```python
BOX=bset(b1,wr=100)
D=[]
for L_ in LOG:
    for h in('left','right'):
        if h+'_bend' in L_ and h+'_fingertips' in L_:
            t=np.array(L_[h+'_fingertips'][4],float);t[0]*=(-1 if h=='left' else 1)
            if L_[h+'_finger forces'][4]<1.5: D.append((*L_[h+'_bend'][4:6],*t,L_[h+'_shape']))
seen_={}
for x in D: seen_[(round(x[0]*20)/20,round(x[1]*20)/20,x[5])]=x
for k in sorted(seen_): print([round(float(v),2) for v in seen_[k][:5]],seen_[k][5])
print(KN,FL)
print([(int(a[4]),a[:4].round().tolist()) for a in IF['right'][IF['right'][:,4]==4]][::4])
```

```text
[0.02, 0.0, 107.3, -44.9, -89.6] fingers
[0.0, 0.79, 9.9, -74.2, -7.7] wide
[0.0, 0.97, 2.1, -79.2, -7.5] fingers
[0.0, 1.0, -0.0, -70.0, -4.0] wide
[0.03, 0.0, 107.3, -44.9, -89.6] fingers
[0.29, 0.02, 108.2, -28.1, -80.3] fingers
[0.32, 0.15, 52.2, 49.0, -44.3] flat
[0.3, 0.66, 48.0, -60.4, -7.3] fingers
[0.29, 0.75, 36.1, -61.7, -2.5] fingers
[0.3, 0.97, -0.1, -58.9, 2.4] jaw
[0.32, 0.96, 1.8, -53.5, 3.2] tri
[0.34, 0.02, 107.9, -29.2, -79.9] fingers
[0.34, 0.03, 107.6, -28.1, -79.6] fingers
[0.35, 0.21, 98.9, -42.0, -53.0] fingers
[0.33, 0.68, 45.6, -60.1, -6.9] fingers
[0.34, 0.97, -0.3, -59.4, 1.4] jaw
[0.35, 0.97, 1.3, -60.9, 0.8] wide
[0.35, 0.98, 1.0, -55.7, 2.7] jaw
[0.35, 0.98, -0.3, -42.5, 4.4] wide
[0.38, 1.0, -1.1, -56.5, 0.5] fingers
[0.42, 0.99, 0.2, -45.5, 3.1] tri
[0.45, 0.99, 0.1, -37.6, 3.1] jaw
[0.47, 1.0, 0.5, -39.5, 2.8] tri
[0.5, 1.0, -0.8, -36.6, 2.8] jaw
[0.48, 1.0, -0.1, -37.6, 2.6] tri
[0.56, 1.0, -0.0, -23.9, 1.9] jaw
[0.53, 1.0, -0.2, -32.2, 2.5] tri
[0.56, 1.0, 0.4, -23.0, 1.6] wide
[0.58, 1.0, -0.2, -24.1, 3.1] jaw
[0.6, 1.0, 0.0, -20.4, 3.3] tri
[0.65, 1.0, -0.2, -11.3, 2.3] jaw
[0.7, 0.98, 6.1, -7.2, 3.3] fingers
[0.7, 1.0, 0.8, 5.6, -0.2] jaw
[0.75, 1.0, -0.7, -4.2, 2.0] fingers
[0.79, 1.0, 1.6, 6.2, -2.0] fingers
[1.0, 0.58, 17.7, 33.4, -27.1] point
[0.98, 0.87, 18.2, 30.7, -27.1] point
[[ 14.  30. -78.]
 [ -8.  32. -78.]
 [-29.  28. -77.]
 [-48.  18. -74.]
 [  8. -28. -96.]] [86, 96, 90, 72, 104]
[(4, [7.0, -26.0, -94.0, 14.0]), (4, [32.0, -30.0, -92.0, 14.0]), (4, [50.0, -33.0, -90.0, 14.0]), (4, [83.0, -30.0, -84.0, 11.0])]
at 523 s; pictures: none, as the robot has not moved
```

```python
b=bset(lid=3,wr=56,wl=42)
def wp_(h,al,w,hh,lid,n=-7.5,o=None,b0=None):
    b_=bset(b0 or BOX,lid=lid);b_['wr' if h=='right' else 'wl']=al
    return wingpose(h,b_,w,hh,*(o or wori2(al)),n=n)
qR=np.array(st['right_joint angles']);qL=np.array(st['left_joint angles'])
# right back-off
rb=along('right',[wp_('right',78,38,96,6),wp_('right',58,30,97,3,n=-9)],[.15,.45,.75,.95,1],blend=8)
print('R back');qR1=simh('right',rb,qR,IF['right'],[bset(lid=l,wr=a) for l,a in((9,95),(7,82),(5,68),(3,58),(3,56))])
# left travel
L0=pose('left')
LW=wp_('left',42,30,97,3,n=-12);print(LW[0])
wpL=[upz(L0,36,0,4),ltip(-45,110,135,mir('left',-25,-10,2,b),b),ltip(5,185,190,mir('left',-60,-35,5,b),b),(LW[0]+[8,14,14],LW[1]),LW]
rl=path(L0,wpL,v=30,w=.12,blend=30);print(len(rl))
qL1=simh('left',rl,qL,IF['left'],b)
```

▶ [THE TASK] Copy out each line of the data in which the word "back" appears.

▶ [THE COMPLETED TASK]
# right back-off
print('R back');qR1=simh('right',rb,qR,IF['right'],[bset(lid=l,wr=a) for l,a in((9,95),(7,82),(5,68),(3,58),(3,56))])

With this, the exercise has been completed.